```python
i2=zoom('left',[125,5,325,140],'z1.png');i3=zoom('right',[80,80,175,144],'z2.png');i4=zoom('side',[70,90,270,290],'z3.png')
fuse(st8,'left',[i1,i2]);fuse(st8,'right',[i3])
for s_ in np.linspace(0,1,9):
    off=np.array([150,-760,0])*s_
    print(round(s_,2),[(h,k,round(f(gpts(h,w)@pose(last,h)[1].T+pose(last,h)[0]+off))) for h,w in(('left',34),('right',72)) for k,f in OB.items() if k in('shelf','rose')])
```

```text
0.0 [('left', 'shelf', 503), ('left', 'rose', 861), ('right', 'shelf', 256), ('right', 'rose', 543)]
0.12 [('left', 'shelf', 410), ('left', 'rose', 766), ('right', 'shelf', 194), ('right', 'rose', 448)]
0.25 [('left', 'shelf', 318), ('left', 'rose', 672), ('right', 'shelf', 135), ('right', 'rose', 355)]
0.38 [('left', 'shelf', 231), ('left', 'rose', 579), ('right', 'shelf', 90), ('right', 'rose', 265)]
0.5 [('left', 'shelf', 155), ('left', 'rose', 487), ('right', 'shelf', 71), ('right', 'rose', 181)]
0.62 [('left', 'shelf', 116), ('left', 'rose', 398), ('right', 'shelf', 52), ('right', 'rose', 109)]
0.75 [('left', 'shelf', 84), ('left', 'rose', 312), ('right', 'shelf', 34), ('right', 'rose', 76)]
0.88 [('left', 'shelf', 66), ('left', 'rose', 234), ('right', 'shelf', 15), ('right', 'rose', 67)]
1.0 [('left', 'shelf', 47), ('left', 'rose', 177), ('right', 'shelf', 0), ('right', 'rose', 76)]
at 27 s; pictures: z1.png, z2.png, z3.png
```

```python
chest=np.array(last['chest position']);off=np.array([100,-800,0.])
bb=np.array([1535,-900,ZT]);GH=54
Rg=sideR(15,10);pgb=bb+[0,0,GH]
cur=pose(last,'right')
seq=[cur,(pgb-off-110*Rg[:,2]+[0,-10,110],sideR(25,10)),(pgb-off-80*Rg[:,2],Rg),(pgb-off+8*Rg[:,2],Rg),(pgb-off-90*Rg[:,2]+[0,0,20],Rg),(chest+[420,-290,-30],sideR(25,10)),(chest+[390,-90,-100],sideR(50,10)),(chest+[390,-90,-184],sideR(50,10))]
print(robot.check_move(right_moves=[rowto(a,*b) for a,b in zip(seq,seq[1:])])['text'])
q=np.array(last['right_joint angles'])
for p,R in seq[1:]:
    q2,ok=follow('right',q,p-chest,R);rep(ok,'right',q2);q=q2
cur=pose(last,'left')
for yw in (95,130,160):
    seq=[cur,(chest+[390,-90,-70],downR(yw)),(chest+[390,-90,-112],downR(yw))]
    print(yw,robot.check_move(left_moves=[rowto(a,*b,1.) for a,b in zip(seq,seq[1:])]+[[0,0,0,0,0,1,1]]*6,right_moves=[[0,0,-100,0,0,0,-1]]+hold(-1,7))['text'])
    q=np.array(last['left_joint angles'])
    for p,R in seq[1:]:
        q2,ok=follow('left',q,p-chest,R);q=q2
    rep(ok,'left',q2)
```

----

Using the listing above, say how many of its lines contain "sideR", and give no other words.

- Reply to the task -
2